One has to keep this in mind when considering the view I have seen expressed by other services that the SEAL’s don’t always play well with others, with other services.  Specifically, the Air Force has trained special operations personnel–called Combat Control Technicians, or CCT’s–who are roughly to Close Air Support and Comm’s in general what SEAL’s are to underwater demolition, and Green Berets to counterinsurgency and Foreign Internal Defense.  It is their forte.  They are the best at it.

Had Murphy’s team had one of these guys, we likely never would have heard of this mission.  He never would have won the Medal of Honor.  Remember that the reason he won it was his decision to break cover to get to a place where he could transmit, so he could call in reinforcements and extraction.

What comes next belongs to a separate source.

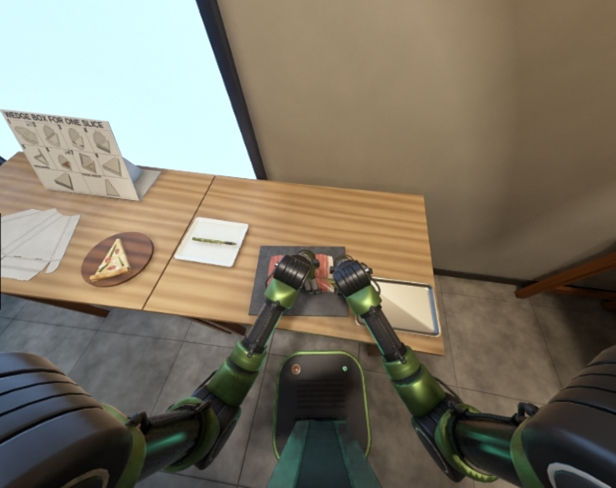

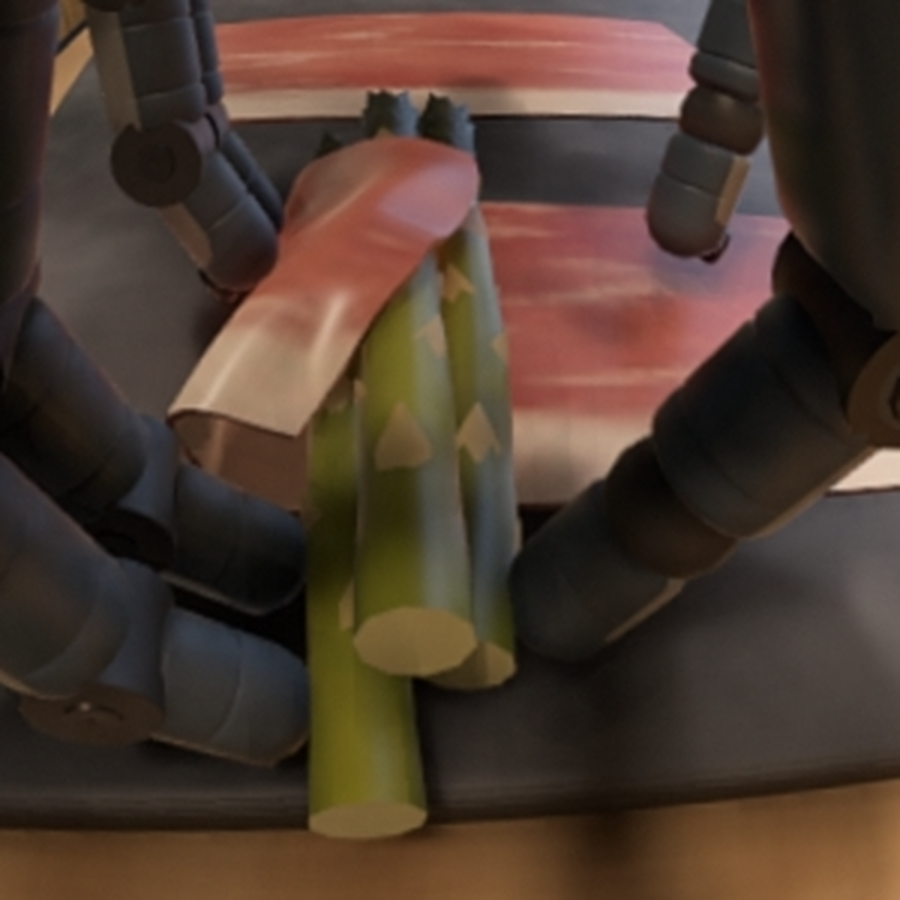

One sees debates about which service’s special operations personnel have the toughest training.  This is a hard question to answer; but to my mind who has the toughest JOB is easy: CCT’s.  They have to do all the things other Operators do, but while essentially being Air Traffic Controllers, where mistakes get friendly’s blown up.  You have to do, in other words, what is by general consensus one of the most stressful jobs on the planet WHILE UNDER FIRE.

CCT’s further have the challenge of always being the odd man out. They get embedded with Navy and Army units who are very tight, and very skeptical of outsiders.  They have to prove themselves, and in general do it without outside support.  

This part I will now leave alone, but thought it worth saying.  I mean no disrespect to anyone.  Frankly, I walked in expecting to be shaking my head, but realized that I needed to suspend judgement in the face of the clear courage of the men, and the extraordinary circumstances.  They were all noble men, and a credit to the best parts of the American spirit.

What I will comment on, though, is this notion of tribes.  It has often seemed to me that one reason for war is precisely the effect it has both on calling forth the best energies of people, but also how it creates intimacy, closeness, love, among men.  Women will always have the battle, the war, of childbirth.  Men have nothing like this.  War, I feel, has often served this purpose.

I think of the American Indians waging their frequent wars with one another, wars which were not genocidal, not final, not intended in general for conquest, but almost as something to do.  They were outlets for excessive energy.  For much of history, in a great many places, war was roughly the equivalent of that situation–which I have found myself in once or twice–where somebody challenges you to fight, and you show up with your people, and they show up with their people, and neither of you really wants to fight, but you can’t back down.  You roll around a bit, exchange a few hits, honor is satisfied, and the people around you separate you.  No real harm is done.

What we need, I continue to feel, is tribes formed outside of violence, in which the risk-taking is entirely internal, entirely emotional.

I had proposed some time ago that on-going Holotropic Breathwork circles could be formed, in groups of roughly 20, in which people repeatedly share deep, emotionally strong experiences, and use those experiences to develop greater openness and trust, but only within that group, on the deepest level.  You share a bond of knowledge shared within the group, but not outside it.  This, it seems to me, is much like what the SEAL’s create in their own rituals.

And this model could be deployed easily and endlessly.  The logistics are not that complicated.

This is my present goal.  I wake up and go to sleep trying to meet this endless ocean which manifests in my experience as Life, a life bigger than me.  I see a transparent world, endlessly in motion, but defined by rules which can be amended and improved.  That is what I see.